30 Year Return on Student Athletes
I was on Irish Envy just now (laughing at their comments about Jabrill Peppers)and ran across a spreadsheet that one of their mods put together. The spreadsheet appears to cover african american student athletes at major colleges over a 30 year period, and covers the returns the colleges get for those athletes. I'm apparently not smart enough to figure out how one would get this information. That being said, I was hoping you fine folks on Mgoblog could explain it. I find it hard to believe that Michigan would rank so lowly on a list such as this.
Here's the original source as well.
I see NDNation and "delusional" in the same comment, but you don't seem to be using one to refer to the other. NDNation is worse than the RCMB, except that everything there is covered in a veneer of smug elitism.

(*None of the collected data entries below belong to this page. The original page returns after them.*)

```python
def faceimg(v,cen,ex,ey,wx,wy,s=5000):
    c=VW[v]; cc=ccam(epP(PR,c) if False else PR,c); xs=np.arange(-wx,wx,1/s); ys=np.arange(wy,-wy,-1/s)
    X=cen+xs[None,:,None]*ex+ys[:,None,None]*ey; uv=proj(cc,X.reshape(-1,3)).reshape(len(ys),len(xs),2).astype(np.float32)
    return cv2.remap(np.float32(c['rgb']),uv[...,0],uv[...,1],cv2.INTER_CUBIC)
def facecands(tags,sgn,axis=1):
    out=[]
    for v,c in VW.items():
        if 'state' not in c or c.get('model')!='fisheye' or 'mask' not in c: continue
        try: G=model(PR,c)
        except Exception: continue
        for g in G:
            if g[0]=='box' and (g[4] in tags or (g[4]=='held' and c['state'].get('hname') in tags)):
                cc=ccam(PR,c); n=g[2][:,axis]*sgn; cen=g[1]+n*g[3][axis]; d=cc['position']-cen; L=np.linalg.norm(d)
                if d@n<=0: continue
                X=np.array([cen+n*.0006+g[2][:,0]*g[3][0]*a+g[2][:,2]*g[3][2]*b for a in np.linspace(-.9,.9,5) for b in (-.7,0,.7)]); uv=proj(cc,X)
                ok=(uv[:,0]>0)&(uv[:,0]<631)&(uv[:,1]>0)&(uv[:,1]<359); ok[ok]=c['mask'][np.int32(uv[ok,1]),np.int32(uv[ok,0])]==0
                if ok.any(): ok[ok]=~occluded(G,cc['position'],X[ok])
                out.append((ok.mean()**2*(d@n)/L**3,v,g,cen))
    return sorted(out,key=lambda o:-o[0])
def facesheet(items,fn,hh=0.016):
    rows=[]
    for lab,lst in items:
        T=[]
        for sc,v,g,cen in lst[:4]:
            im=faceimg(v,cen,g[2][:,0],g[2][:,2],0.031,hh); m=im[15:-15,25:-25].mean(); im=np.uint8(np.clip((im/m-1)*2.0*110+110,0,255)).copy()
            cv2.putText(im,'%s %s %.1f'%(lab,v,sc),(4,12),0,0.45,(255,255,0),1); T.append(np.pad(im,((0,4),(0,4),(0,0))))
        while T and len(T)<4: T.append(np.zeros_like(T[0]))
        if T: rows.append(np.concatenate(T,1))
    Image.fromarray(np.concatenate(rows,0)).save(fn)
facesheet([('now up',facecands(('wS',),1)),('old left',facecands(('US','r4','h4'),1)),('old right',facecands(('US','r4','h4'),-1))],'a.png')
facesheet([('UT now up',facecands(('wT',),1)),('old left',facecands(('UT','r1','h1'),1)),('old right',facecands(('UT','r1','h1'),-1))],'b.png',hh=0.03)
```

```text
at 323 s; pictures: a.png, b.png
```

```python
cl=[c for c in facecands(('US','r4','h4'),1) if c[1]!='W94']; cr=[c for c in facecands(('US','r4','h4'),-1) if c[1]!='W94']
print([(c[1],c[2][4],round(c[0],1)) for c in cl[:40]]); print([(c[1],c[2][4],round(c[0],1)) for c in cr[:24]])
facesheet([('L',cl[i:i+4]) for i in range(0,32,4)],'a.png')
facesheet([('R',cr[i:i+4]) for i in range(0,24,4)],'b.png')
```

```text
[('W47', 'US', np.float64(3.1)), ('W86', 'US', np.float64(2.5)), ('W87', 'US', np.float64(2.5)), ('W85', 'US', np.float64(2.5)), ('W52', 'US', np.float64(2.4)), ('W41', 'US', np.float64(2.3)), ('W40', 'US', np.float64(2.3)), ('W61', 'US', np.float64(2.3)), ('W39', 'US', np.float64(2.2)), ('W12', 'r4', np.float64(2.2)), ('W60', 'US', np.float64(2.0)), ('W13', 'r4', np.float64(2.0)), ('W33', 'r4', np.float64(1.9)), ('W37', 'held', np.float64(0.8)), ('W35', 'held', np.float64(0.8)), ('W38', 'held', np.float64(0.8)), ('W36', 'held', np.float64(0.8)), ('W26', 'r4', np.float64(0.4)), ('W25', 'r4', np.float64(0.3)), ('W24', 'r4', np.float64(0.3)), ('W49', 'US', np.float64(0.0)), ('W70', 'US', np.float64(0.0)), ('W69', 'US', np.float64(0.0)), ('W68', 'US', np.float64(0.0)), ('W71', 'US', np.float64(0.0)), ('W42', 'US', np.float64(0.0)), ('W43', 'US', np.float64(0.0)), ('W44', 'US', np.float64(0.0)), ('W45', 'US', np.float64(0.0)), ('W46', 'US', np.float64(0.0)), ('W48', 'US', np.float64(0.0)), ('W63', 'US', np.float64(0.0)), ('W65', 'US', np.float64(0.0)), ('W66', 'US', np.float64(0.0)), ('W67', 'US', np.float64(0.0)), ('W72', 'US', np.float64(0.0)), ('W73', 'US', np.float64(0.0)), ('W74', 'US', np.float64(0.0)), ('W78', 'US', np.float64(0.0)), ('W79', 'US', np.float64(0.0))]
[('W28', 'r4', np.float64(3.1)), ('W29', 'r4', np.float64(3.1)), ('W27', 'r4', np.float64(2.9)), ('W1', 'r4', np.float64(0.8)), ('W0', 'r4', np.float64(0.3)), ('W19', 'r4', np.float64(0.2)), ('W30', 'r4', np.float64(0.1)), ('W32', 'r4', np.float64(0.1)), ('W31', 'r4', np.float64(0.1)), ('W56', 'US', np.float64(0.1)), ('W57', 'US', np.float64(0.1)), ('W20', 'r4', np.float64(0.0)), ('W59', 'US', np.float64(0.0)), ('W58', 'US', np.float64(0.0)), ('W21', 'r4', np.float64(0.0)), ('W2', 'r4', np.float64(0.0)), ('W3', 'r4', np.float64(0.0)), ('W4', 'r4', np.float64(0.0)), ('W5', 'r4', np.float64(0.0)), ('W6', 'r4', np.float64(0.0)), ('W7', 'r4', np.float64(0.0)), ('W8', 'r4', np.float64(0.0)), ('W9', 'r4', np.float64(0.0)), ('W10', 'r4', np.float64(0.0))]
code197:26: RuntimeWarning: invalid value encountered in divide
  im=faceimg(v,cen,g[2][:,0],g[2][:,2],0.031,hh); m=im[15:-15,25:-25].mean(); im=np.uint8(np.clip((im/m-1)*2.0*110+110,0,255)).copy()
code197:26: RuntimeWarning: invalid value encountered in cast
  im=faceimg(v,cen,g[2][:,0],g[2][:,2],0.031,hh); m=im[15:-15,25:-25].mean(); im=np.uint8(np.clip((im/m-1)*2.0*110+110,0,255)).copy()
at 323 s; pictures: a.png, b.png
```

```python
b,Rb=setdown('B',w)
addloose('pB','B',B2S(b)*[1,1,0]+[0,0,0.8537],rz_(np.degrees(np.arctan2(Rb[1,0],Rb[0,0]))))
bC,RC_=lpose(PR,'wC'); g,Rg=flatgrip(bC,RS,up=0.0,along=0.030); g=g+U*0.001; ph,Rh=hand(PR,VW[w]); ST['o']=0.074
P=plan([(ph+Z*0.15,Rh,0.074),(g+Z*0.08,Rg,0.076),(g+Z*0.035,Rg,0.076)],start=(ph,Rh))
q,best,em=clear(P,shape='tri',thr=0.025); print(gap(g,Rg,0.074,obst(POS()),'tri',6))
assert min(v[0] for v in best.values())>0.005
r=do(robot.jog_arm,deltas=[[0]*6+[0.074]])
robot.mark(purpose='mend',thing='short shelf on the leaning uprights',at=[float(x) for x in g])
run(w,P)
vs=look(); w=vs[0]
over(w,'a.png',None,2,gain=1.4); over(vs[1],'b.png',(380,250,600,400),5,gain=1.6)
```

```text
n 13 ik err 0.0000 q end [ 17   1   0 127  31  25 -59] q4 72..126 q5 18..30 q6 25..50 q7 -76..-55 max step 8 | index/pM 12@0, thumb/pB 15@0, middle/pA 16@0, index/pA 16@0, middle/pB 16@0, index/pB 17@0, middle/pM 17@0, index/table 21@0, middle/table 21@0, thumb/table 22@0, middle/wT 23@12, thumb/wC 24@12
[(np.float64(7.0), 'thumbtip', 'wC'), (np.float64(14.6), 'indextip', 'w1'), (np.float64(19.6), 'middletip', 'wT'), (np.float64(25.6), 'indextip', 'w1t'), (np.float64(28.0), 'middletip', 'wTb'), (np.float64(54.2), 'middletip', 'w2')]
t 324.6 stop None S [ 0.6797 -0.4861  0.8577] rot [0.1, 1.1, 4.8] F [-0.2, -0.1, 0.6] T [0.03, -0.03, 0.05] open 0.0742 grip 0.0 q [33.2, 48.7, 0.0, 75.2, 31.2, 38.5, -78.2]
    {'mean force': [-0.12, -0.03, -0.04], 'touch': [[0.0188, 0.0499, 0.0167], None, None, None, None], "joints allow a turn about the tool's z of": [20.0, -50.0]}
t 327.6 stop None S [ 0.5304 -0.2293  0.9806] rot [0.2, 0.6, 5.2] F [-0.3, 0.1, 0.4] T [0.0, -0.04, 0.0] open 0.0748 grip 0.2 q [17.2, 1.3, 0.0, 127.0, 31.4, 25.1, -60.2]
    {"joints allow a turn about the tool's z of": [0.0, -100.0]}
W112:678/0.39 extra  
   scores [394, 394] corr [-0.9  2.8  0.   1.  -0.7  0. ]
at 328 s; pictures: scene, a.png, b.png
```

So, if I am reading this spreadsheet and this article right, they have taken the "30-year ROI including aid for graduates only", which is not 100% anyway, then added the average aid to that figure as well as the net cost to graduate. They've doubled up on aid here basically, so already the figure is bad. Keep in mind that ROI is basically (Gain - Cost)/Cost. These are numbers for degrees, not athletics, so unless there is a football major, I don't know if you can generalize like this person seems to be doing.
They have then taken this figure and multiplied the graduation rate for football players by a number which already is an adjusted figure and come up with a number depicting football players with less ROI than "typical students", if you will. A cursory delve into marketing, enhanced ticket sales and other items tied to the success of athletic programs would show, I believe, that for some players, the ROI for school is quite high and, post college, the ROI for individual players can be quite high too. As it was based on pay, a cursory look at what football players make versus what the typical student just graduating might make echoes the problem in the assumptions of this spreadsheet.
He's taking figures that are calculated based on the whole student body and generalizing that the same formulas (in his case, the strange and incorrect application of formulas) can be applied to student-athletes. I don't think this is true necessarily.
that uses self-reported data from PayScale (big flag #1)
Article : http://www.businessweek.com/interactive_reports/colleges_return_on_investment.html
Methodology : http://www.businessweek.com/articles/2012-04-09/measuring-college-roi
There's a lot of areas to poke holes here but the two biggest
1) They are assuming that Student Athlete ROI = Regular Graduate ROI
2) They are adjusting the ROI by the GSR to try to split the difference between White and Black athletes. Not only is this a stupid way to go about estimating this, the orgiinal Methodology uses GSR to calculate the original number, so they are double counting this metric.
Generally speaking, the schools that do the best in these analyses tend to do have a have a higher % of students in STEM+Business majors. All this really shows is that is ND has a lot of those guys (as a % of student population), which makes sense since Michigan offers a much wider breadth of study areas.
For their insight, I think I've got a much better understanding of it now.
Happy others noticed the issues with the link. It looks more "official" because of the nice charting and breadth of schools, but it doesn't tell me much. At best, it coarsely confirms that schools with good academics and a strong presence in money-making fields produce athletes with better post-football career opportunities compared to other schools, but I doubt that was much of a debate point for people.
The only thing that would impress me off that spreadsheet is the Grad Rates. 93% white folks, 100% black folks.
Schools like Oklahoma should be ashamed of themselves and need to be penalized if these kids are truly students first, you know, like the NCAA says they are.